Maria Sharapova: A Complicated Good-Bye
With a number of top stars in action, there is plenty of great tennis on offer this week, but the biggest story of the week has come off court. In a letter for Vanity Fair and Vogue, Maria Sharapova has announced that at the age of thirty-two, she is saying good-bye to tennis. In saying farewell, she leaves behind a very complicated legacy.
The primary complication in her legacy stems from the 15-month doping ban she served in 2016 for testing positive for the banned substance meldonium. Her comments and reasoning surrounding her use of the substance did little to help the situation. The fact that she was unable to bounce back from that suspension and perform without the drug has the most cynical of tennis fans questioning the entirety of her legacy, and given that the suspension essentially ended her career, it is that much more of a glaring blemish.

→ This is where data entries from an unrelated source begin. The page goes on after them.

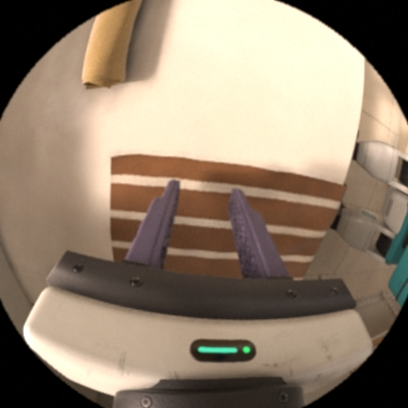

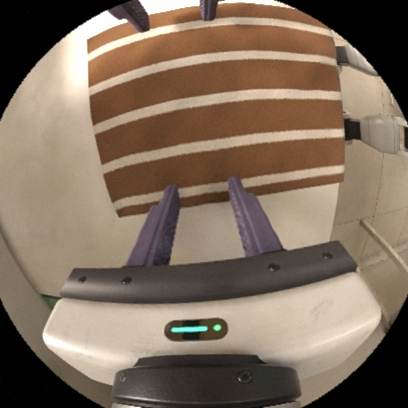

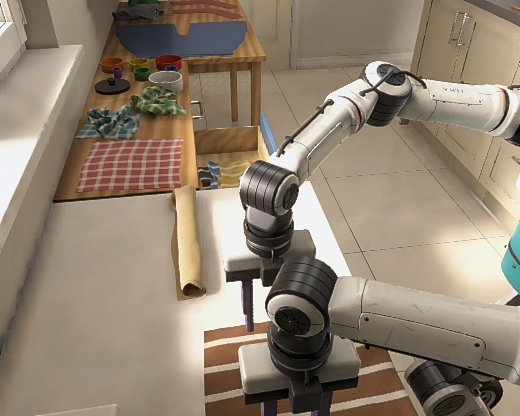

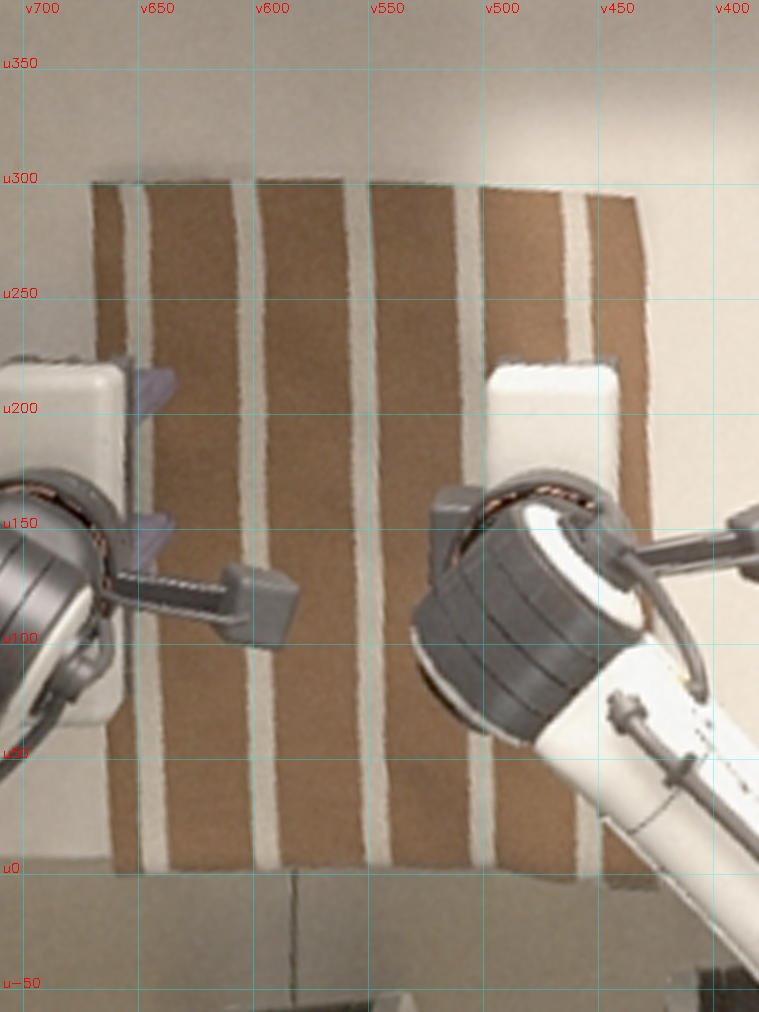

To some degree, Sharapova was also a polarizing figure. She had a reputation for being an ice queen, and while she hardly minded the moniker, it did little to earn her many friends in the locker room. She was also perhaps most widely known for her shrieking, a trait that was off-putting for many fans and more than a little irksome to some of her opposition.
Despite these truths that have tarnished her career, however, there is much credit that must be given to the Russian. She boasts a well-earned reputation as one of the fiercest competitors in the game. No matter the score and no matter the opponent, Sharapova could always be counted on to fight until the last ball. She clawed her way out of many a deficit just by her pure will. She was never content to sit on her laurels but rather always looking to improve and stay one step ahead of the competition. She proved remarkably resilient as well. She endured a number of injuries and even did the unthinkable by winning a major following shoulder surgery. Her hunger and drive were second to none.
That hunger and drive played a large role in propelling to her a lot of success, too. She stunned the tennis world and Serena Williams when she captured her maiden slam on the lawns of Wimbledon at just the age of seventeen. She would go on to become Number 1 in the world aged only eighteen. Despite terming herself as a “cow on ice,” when describing how she felt she played on the clay, she went on to win two titles at Roland Garros. In so doing, she became only one of a select group of players to have completed a career Grand Slam.
So, where does all of this leave Sharapova in the annals of tennis history? On the one hand, there is no getting around that there are some serious blemishes that will forever tarnish her career. To some extent though, she has arguably partially paid for those blemishes. With a ranking well outside the Top 300, she has not really been able to end her career on her own terms and has been denied a fairy tale ending or a farewell run. There is also no denying that she had a champion's mentality. In her prime, more often than not, she was money when the chips were down. That, more than anything, helped propel her to greatness, and she deserves credit where that credit is due. And, when all is said and done, regardless on which side of the fence you fall, there is no question that Sharapova brought added interest and entertainment to tennis, and the sport benefited from it.